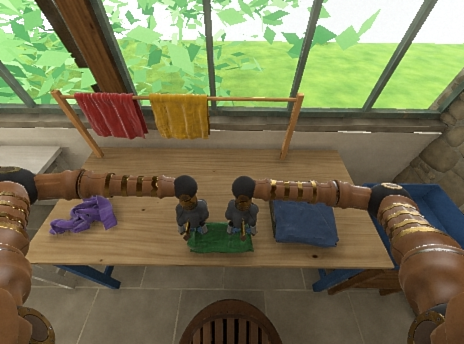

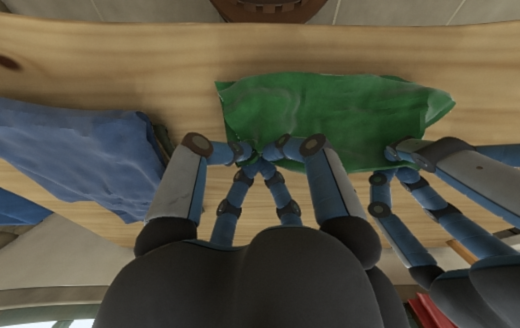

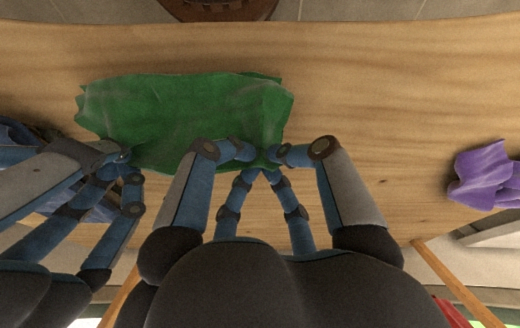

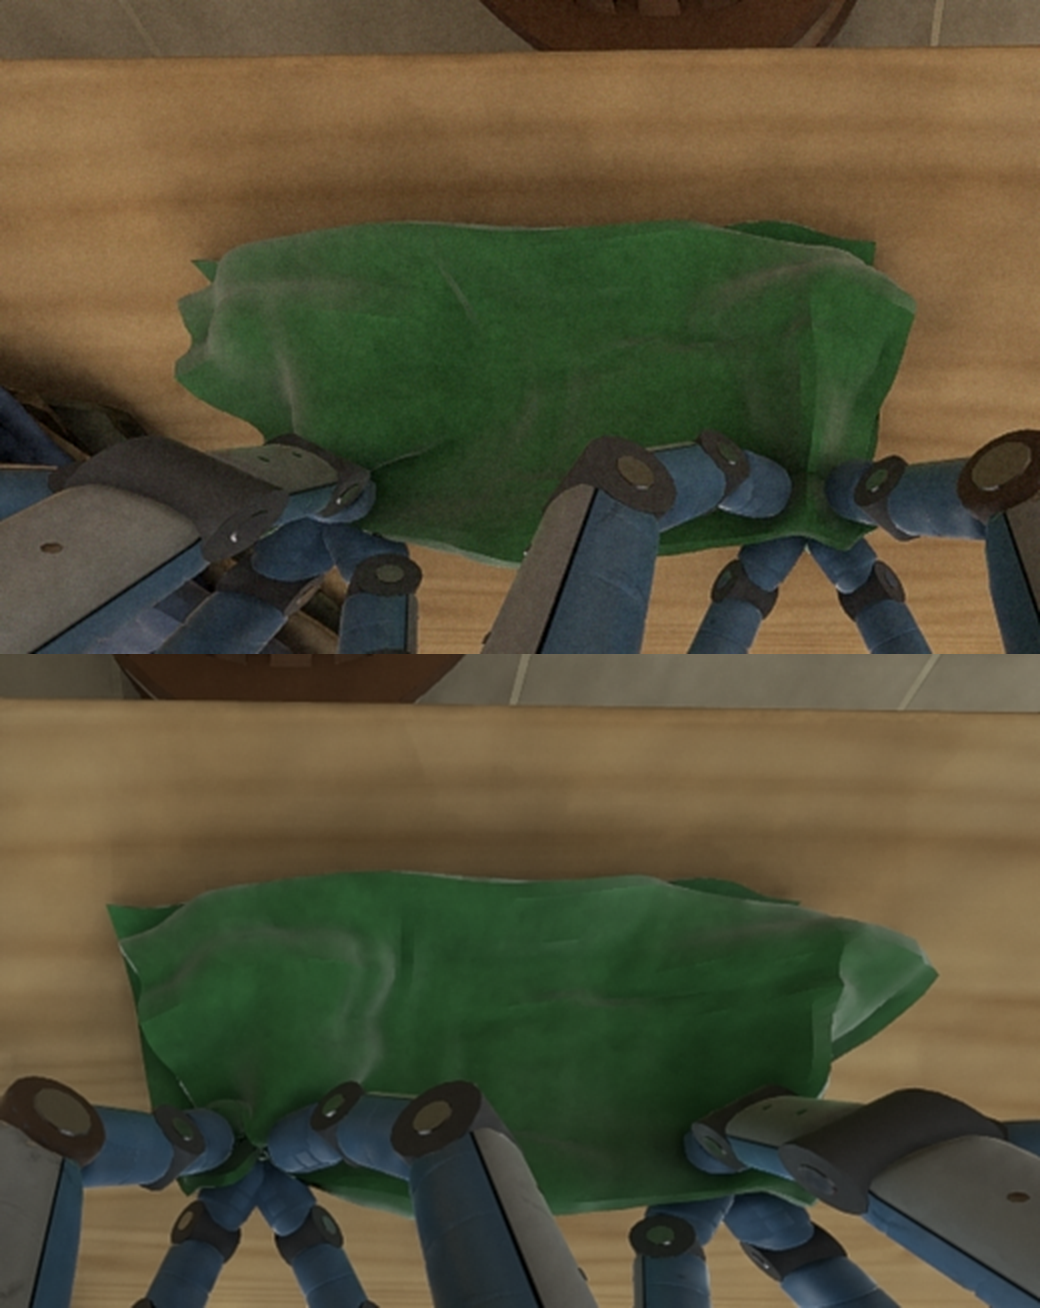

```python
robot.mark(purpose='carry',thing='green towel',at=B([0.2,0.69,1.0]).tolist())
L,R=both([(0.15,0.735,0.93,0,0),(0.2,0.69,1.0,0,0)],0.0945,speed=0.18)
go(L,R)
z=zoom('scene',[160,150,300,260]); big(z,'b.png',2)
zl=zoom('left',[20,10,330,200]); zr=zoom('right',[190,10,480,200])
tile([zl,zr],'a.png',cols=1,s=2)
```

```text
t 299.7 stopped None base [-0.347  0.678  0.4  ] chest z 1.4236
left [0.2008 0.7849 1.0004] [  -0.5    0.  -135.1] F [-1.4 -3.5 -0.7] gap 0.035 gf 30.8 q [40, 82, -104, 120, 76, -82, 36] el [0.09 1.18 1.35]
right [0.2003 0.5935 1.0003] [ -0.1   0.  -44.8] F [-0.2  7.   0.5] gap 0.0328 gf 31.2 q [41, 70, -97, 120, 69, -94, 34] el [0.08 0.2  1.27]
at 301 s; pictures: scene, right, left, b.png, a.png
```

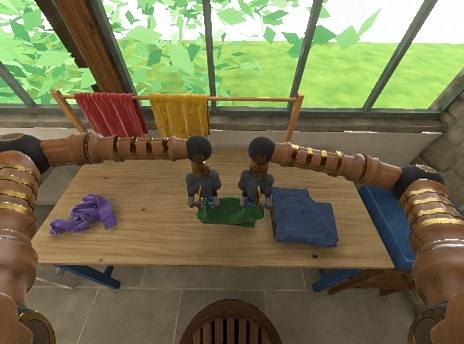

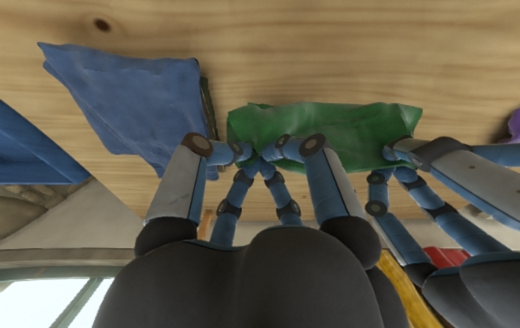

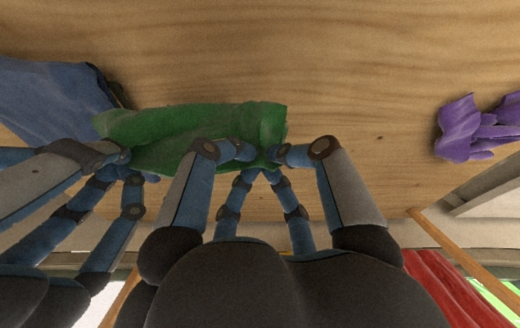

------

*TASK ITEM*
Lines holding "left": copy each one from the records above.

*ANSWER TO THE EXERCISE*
zl=zoom('left',[20,10,330,200]); zr=zoom('right',[190,10,480,200])
left [0.2008 0.7849 1.0004] [  -0.5    0.  -135.1] F [-1.4 -3.5 -0.7] gap 0.035 gf 30.8 q [40, 82, -104, 120, 76, -82, 36] el [0.09 1.18 1.35]
at 301 s; pictures: scene, right, left, b.png, a.png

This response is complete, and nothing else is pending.